Ulm - Neue Verkehrsführung überfordert viele Autofahrer

Baustelle

Seit dem Wochenende ist in Ulm die Blaubeurer-Tor-Brücke komplett gesperrt. Viele Autofahrer waren von der neuen Beschilderung überfordert, es kam zu wilden Spurwechseln und langen Staus.

Die komplette Sperrung der Blaubeurer-Tor-Brücke hat Ulm am Samstag zum Dauerstau auf der Bundesstraße 10 geführt. Eine neue, ungewohnte Verkehrsführung überforderte tausende Autofahrer. Trotz zahlreicher Schilder kam es zu Staus und gefährlichen Spurwechseln. Die marode Brücke muss abgerissen werden.

In der Nacht zu Samstag wurde die Verkehrsführung grundlegend geändert. Arbeiter passten die Fahrbahnmarkierungen und die Schilder an. Seitdem rollt der Verkehr nicht mehr über die Brücke. Er wird durch eine große Unterführung umgeleitet. Die Ziele der Fahrspuren haben sich komplett gedreht.

Bisher ging es auf der linken und mittleren Spur Richtung Autobahn. Die rechte Spur führte in die Stadt und zu den Einkaufszentren. Jetzt ist es genau umgekehrt. Die mittlere und rechte Spur führen nun zur Autobahn. Für die Fahrt in die Stadt muss die linke Spur genutzt werden. Große Schriftzüge auf der Fahrbahn und eine Schilderbrücke weisen darauf hin.

Gewohnheit siegt über Schilder

Am ersten Tag zeigte sich ein Bild der Überforderung. Viele einheimische Autofahrer fuhren wohl aus reiner Gewohnheit vor sich hin. Sie ignorierten die neue Beschilderung komplett. Auswärtige versuchten, sich an die neuen Wegweiser zu halten. Das führte zu einem unberechenbaren Durcheinander.

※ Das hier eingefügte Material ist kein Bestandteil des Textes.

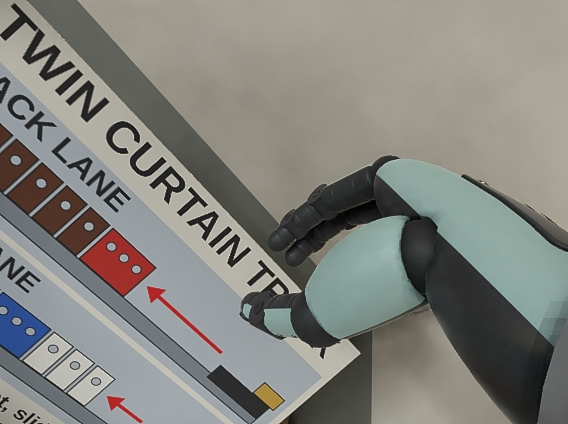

Selbst Fahrer von Linienbussen waren überfordert. Sie achteten nicht auf die neuen Schilder. Plötzlich wechselten sie über drei Spuren. Damit blockierten sie den gesamten Verkehr. Ein Hupkonzert war immer wieder die Begleitmusik. Zu Unfällen kam es bisher nicht. Ein Stau von mehreren hundert Metern und wilde Spurwechsel waren aber der Dauerzustand.

Auf den beiden rechten Spuren geht es nun in die Unterführung. Von dort führt der Weg wieder hinauf auf die Wallstraßenbrücke. Die Abfahrt zur Kienlesbergstraße war am Samstag komplett überlastet. Viele Autos kamen aus Oberschwaben. Sie wollten wohl zu IKEA auf der gewohnten rechten Spur. Nun landeten sie auf dem Kienlesberg und suchten einen Ausweg.

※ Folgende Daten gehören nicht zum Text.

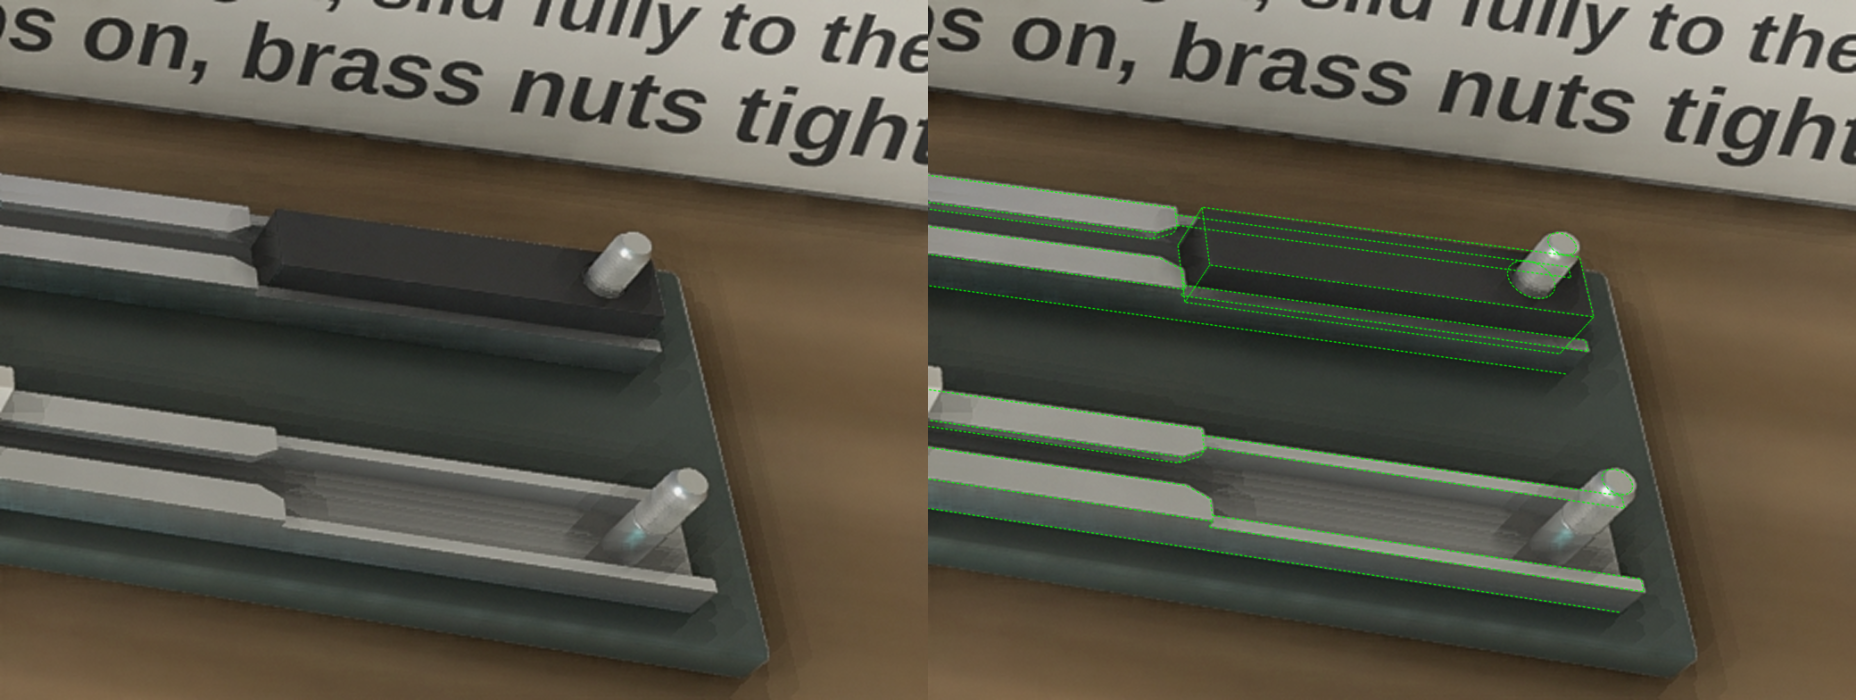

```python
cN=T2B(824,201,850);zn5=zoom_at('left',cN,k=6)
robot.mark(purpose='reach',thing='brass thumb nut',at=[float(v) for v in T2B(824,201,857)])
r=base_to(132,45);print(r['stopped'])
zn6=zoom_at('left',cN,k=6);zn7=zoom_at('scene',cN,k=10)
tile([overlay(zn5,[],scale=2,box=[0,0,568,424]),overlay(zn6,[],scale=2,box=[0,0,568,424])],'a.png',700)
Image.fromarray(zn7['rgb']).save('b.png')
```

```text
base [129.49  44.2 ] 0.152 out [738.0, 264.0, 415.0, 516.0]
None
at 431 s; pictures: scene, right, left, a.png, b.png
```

Stadt informierte im Vorfeld massiv

Die Stadt hatte die neue Verkehrsführung wochenlang beworben. Über die App „ulmbautum“ und die Projekt-Webseite wurde informiert. Auch Plakate und Medienberichte gab es zahlreich. Doch offenbar wurden nicht genügend Autofahrer erreicht. Die Realität am Samstag sprach eine deutliche Sprache.

Die Situation wird weiterhin durch die Stadtverwaltung un den Verkehrsabsicherer beobachtet. Wenn nötig, werden weitere Schilder aufgestellt. An der riesigen Baustelle stehen bereits 1.800 Absperrschranken. Dazu kommen 350 Leitbaken und 110 Verkehrszeichen.

Der Abriss der Brücke steht kurz bevor. Sie wird erst angehoben, um das historische Tor darunter zu schützen, dann folgt der Abriss. Parallel laufen bereits die Arbeiten für einen neuen Tunnel. Er soll zukünftig den Verkehr der B10 aufnehmen.